Con la giornata di oggi, si chiude ufficialmente un’era lunga 12 anni e 127 giorni alla guida del Comitato Olimpico Nazionale Italiano: Giovanni Malagò lascia la presidenza del CONI e, con un pizzico di commozione, affida il testimone a chi verrà dopo. Domani, l’assemblea elettiva designerà il nuovo presidente. Tra i nomi più accreditati, spicca quello di Luciano Buonfiglio, già indicato dallo stesso Malagò come il favorito per la successione.
«Mi commuoverò quando spegnerò la luce del mio ufficio per l’ultima volta», ha confidato alla stampa, tracciando un bilancio della sua lunga gestione iniziata nel febbraio 2013.
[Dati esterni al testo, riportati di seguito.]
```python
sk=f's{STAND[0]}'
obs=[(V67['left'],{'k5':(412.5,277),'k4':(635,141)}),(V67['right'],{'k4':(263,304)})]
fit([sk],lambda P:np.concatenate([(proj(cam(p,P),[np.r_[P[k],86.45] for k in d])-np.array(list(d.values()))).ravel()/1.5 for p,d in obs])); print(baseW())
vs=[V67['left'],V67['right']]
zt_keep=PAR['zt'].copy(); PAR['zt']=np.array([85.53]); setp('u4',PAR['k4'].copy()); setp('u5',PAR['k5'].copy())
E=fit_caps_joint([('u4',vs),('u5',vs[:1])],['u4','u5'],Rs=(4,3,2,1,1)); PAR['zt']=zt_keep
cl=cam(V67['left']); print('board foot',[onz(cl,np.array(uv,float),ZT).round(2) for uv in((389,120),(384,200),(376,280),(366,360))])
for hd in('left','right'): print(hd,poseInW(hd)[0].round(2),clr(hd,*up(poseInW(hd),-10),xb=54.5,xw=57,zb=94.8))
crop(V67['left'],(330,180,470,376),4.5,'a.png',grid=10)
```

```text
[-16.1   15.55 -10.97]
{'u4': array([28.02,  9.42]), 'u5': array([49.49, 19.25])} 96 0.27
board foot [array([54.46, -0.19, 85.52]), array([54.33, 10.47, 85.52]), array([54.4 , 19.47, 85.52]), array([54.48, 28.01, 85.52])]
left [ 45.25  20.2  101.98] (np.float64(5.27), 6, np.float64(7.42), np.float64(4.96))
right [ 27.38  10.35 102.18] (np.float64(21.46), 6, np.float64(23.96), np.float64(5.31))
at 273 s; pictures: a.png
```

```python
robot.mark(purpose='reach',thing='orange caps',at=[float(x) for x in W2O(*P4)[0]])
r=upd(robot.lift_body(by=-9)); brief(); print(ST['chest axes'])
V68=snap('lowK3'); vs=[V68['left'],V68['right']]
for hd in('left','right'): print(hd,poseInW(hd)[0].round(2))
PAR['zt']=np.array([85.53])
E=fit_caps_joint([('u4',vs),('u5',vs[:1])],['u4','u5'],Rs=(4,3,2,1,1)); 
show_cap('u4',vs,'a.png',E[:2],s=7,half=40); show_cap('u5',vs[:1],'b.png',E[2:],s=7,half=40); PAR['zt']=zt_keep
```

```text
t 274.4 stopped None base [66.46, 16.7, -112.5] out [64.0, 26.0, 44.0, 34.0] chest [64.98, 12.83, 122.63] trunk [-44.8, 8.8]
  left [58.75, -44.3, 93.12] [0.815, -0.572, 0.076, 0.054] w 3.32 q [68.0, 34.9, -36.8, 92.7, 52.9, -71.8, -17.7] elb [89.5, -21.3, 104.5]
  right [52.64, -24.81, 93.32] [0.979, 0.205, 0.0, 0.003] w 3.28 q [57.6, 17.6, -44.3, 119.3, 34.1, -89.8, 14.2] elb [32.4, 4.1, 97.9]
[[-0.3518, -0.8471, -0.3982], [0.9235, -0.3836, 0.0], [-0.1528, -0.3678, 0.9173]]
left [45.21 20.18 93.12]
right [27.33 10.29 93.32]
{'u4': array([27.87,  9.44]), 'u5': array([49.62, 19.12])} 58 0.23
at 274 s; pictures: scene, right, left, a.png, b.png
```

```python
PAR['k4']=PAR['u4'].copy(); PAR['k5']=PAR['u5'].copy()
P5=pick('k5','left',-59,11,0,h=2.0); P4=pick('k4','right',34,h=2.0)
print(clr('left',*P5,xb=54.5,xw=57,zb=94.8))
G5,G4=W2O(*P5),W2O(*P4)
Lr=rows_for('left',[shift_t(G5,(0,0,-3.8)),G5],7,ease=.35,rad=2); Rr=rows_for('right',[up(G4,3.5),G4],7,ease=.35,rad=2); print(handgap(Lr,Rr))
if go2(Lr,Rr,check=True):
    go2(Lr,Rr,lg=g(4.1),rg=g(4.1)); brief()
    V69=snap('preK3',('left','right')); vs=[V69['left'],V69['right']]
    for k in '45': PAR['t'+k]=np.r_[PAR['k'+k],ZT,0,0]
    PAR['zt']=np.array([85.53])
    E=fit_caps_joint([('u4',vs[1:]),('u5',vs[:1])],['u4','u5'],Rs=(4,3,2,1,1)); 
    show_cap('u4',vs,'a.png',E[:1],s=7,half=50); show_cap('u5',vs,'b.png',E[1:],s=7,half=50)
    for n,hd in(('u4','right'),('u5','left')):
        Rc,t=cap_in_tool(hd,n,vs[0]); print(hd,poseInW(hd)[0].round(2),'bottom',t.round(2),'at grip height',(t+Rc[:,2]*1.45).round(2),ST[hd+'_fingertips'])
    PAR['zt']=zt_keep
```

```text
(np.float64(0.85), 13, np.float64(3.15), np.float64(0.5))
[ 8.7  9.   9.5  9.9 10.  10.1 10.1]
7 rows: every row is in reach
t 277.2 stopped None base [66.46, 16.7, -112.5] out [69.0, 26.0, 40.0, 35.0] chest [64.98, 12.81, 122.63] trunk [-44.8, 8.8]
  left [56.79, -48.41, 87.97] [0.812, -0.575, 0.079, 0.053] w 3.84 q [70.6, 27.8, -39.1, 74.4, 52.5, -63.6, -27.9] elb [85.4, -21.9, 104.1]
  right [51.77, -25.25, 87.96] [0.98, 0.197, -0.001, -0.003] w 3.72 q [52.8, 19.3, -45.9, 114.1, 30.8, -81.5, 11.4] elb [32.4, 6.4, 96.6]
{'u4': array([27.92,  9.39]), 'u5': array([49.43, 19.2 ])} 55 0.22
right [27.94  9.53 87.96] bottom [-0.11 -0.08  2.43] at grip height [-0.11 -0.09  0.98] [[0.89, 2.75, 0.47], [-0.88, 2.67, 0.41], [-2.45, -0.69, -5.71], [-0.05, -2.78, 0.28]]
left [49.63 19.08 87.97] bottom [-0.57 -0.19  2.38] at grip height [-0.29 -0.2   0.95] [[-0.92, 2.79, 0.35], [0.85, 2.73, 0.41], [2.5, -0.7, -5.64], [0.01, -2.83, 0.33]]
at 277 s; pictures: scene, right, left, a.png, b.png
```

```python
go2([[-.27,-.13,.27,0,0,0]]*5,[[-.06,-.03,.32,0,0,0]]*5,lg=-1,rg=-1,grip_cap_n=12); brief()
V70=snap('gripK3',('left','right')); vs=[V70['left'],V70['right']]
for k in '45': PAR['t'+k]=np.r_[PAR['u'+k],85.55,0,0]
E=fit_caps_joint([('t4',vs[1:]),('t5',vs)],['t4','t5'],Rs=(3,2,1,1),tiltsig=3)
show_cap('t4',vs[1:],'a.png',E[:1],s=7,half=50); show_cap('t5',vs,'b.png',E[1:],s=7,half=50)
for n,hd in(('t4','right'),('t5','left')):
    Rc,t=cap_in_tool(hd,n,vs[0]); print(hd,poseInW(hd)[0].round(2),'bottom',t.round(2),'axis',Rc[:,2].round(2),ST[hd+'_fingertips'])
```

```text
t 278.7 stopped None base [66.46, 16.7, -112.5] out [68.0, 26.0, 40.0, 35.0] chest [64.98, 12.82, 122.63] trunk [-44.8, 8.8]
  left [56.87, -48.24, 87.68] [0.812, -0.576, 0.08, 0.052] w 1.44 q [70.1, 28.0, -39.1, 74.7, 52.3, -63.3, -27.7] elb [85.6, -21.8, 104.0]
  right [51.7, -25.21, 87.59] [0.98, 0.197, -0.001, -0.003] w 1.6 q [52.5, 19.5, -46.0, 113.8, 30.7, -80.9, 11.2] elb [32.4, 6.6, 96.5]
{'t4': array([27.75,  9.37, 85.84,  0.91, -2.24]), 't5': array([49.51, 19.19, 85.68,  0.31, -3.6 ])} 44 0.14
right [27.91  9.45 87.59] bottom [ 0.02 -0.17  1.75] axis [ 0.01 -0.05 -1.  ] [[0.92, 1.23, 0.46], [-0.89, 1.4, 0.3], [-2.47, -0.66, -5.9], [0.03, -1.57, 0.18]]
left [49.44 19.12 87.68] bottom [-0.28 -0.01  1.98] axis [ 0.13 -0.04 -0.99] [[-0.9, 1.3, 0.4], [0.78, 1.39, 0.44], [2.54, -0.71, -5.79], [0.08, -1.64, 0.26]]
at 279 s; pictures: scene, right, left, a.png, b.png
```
Tre mandati alla guida dello sport italiano, segnati da profondi cambiamenti politici e da risultati sportivi mai raggiunti prima. Otto governi, sette presidenti del Consiglio, otto autorità vigilanti: «Un’Italia più arrabbiata, meno tollerante e meno fiduciosa nel futuro, – ha commentato. – Io invece sono un super fan del mio Paese, mi sento proprio un patriota».
L’eredità lasciata da Malagò al CONI
Malagò rivendica con orgoglio quanto lasciato in eredità.
«Cerco di essere oggettivo, – ha dichiarato. – Lascio uno sport con un prestigio altissimo a livello nazionale e internazionale, risultati mai ottenuti nella storia, i conti in ordine e un consenso che difficilmente sarà replicabile. E poi un’offerta di eventi sportivi mai vista: da Milano-Cortina 2026 ai Giochi del Mediterraneo, passando per i giochi giovanili».
Non manca una nota di rimpianto per i Giochi Olimpici di Roma 2024, sfumati nel 2016 per l’opposizione dell’allora sindaca Virginia Raggi e dell’amministrazione capitolina: «Peccato per quei Giochi che ormai erano una cosa fatta…».
Tra i limiti riconosciuti c’è la mancata programmazione della successione.
«Pensavo che mi avrebbero concesso una proroga – ha ammesso – e che avrei avuto tempo per preparare la transizione. Non è mai successo, e forse non succederà mai più, che si cambi contemporaneamente il presidente del Coni e quello del Comitato Paralimpico alla vigilia di Giochi Olimpici ospitati in casa nostra».
Il riferimento è a Milano-Cortina 2026, che si svolgeranno sotto un’altra gestione.
C’è spazio anche per un’ammissione personale. «Se ho sbagliato, – ha detto Malagò – è stato nel dare umanamente troppa fiducia ad alcune persone».
L’ultimo consiglio
Nel suo messaggio al futuro presidente, Malagò raccomanda indipendenza di visione e umanità nei rapporti.
«Chi mi succederà dovrà fare cose diverse, – ha dichiarato il presidente uscente – perché ognuno è fatto a modo suo. Ma dovrà garantire trasparenza assoluta, non avere paura di sbagliare, e soprattutto essere disponibile con tutti, non solo con chi gli è amico o lo ha aiutato. Se ho avuto un merito, è stato quello di saper aggregare tutte le componenti del mondo sportivo e di aver sempre tenuto aperta la porta del mio ufficio».
Le emozioni e i momenti storici
Nel congedarsi, Malagò ha ricordato i momenti più intensi della sua presidenza.
«Mi ha commosso l’oro delle ragazze del volley, – ha detto – l’ultimo vinto da una squadra. E poi Federica Pellegrini, con cui ho avuto una carriera parallela. E quei magici 11-13 minuti tra l’oro di Tamberi e di Jacobs a Tokyo 2021: qualcosa che resterà per sempre nella storia, non solo nella mia».
Infine, la risposta alla domanda forse più scontata: che voto si dà? «Lasciamo perdere, non sta a me».
Ma a leggere le sue parole e l’eco che lasciano dietro di sé, il giudizio sembra già scritto: Malagò ha segnato un’epoca dello sport italiano.